In Michigan a few weeks ago, I saw the second copy I’d ever seen of Kathleen Hoover’s and John Cage’s 1959 book Virgil Thomson: His Life and Music, in the possession of Thomson scholar Jennifer Campbell. The first copy I saw was in Thomson’s own apartment in 1989. I realized I had to have it, and of course was able to find a copy in pretty good shape via Amazon, for $75. Hoover wrote the biography, and Cage wrote about Thomson’s music, in tremendous detail. Were one of the authors not so famous, the book would not at all deserve republication. It’s the only writing I know of of Cage’s in which he subordinates his personality to his subject matter, in plain, expository prose. He’s stylish as ever, but flat, often euphemistic-seeming, searching for words and sometimes ending up without a point to justify his laborious cleverness. The discussion of Four Saints in Three Acts is about as unenthusiastic as I can imagine:
For the composition of Four Saints, Thomson applied a new creative method: seated at his piano, text before him, and singing, he improvised an entire act at a time until it became clear to him that the vocal line and harmony had taken stable form. This procedure placed faith in what he terms the “well-springs of the unconscious,” and does not view as a pollution the intrusion of individual taste and memory into those universal waters. [Interesting intrusion of Cage’s Zen ideas.] One may question the purity of such a modus, however, for the thematic relationships in his score are very knowing, and few of them differ from his earlier practices. This score stands apart from his previous Stein settings in that it defies analysis. Scholarly study of it yields nothing but statistics. These give the impression that the materials of music, in contrast to those of poetry, are becoming impoverished. There are 111 tonic-dominants, 178 scale passages, 632 sequences, 38 references to nursery tunes, and one to “My Country, ‘Tis of Thee.”…
Some find the opera too long, though its playing time is only ninety minutes. Actually, it is as long as might have been mathematically expected. Susie Asado is 3 pages; Preciosilla, 9; Capital, Capitals, 34; Four Saints (in piano score) takes up 144. The implication is a continuation of a series of works, respectively, 648, 3,240, and 17,826 pages long.

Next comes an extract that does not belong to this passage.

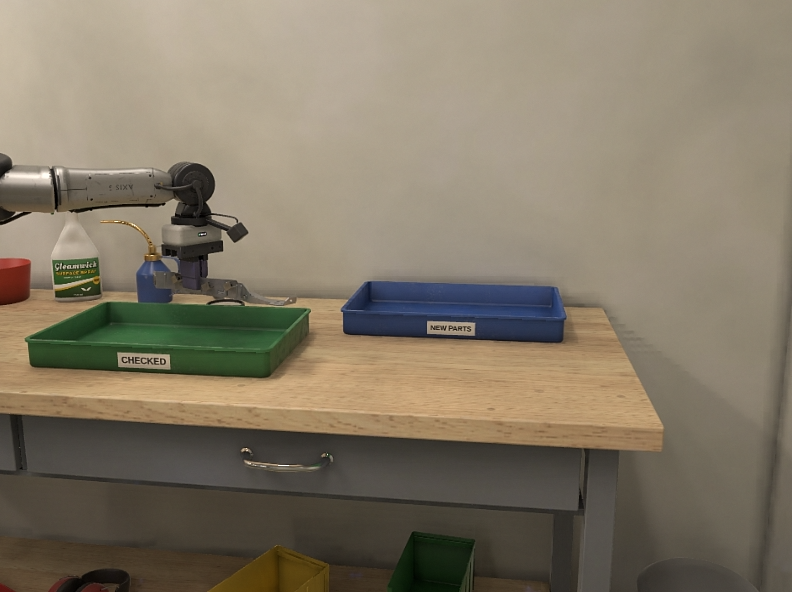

Have you ever seen a music writer sound so utterly bored and uninvolved? The book apparently caused quite an understandable rift in the Cage-Thomson relationship. However, there are nevertheless some wonderful glimpses of Thomson’s pithily reductive view of the world:
This was the period of WPA. With Orson Welles, John Houseman, and others, Thomson became part of the non-relief 10 percent professional assistance quota permitted. The group achieved a notable production of Macbeth, staged by Welles at the Lafayette Theater in Harlem with Negro actors and with voodoo chants and dances directed by Asadata Dafora Horton. Musical arrangements were assigned to Thomson, who orchestrated Lanner waltzes and worked out with Welles weather effects calculated to build up the sound of the actors’ voices. His original contributions were trumpet fanfares, one of which involved three players in the production of a tone-cluster. Then, as now, he was generally unenthusiastic about the musical possibilities of a Shakespearean script. “One can get in a little weather music,” he says, “and, once the characters are dead, sometimes a funeral. Otherwise it is mostly fanfares to get the actors on and off the stage.” He points out further that Shakespeare, initiating a theatrical movement in an England that had a strong and established musical life, had arranged matters so that his speeches and scenes would be forever free of competition from musical quarters.